Crowdfunding platforms such as RealtyMogul and Fundrise make it easy for investors to get started in real estate with little money down.

The downside of crowdfunding is that it’s often a hands-off investment and you’re relying on the platform to manage the property.

Sweat equity

 

Sweat equity is the value of the work that you put into a property.

For example, if you purchase a fixer-upper and put in the time and effort to renovate it, your sweat equity would be the value of the renovations that you did.

Sweat equity can be a great way to get into a property with little money down since it opens up opportunities to get lower-priced properties with huge potential for appreciation. Keep in mind, if the property doesn’t appreciate in value or if the renovations take longer than expected, you could end up losing money on the deal.

Options

An option is a contract that gives the buyer the right, but not the obligation, to purchase a property at a set price within a certain period.

Options are a great way to get into a property with little money down as they allow you to control the property without having to put up all the cash for the purchase price.

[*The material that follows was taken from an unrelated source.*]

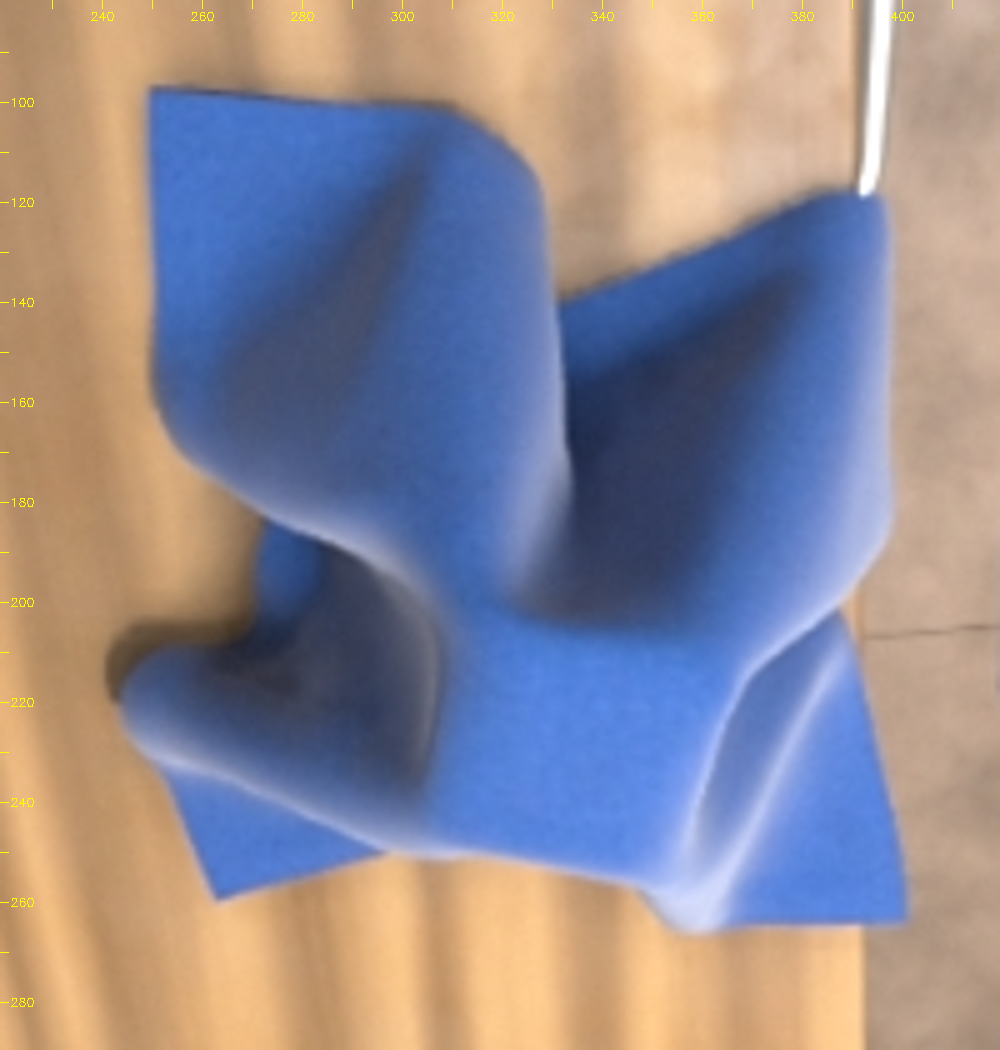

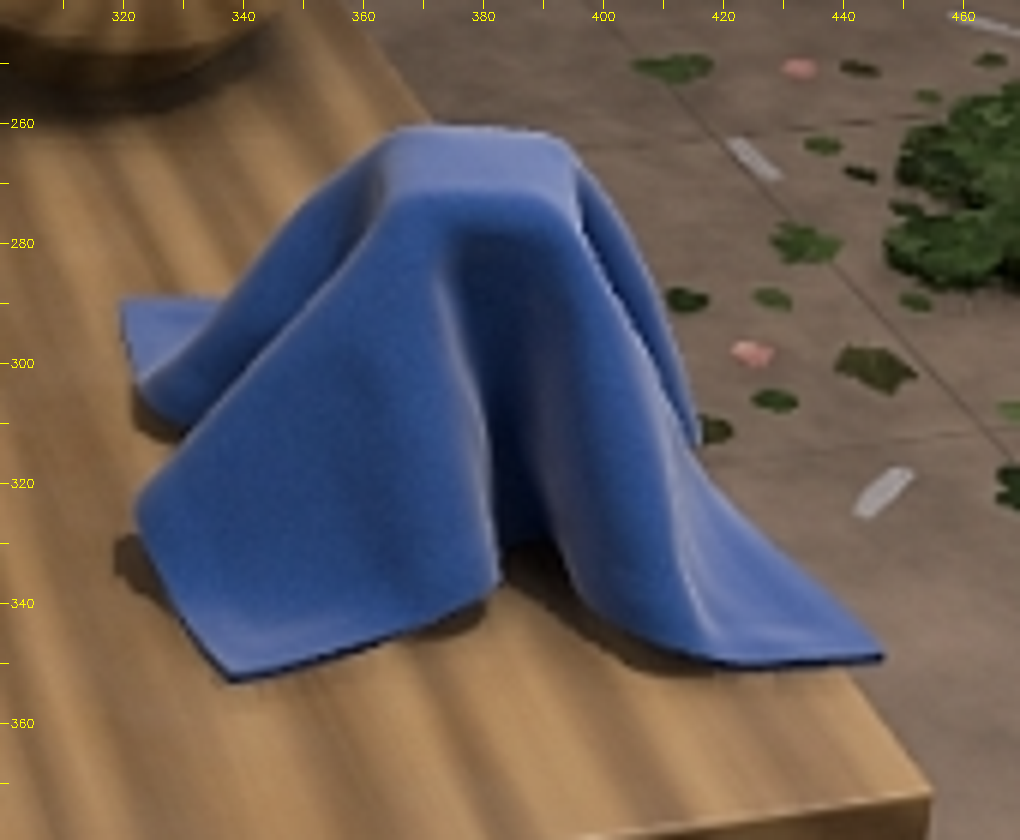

The downside of options is that they can be complex and there’s always the risk that the property will decrease in value, leaving the buyer with an option that’s worth less than the purchase price.

There are several ways to get into real estate with little money down. 

The best option for you will depend on your individual circumstances. If you’re looking for a hands-off investment, crowdfunding may be the way to go. If you’re willing to put in the work, a subject-to-property or a fixer-upper may be the best option. Fractional investing is a great option for people who want to own a piece of real estate without the headaches that come along with maintenance and management.

Whatever route you decide to take, do your research and understand the risks involved.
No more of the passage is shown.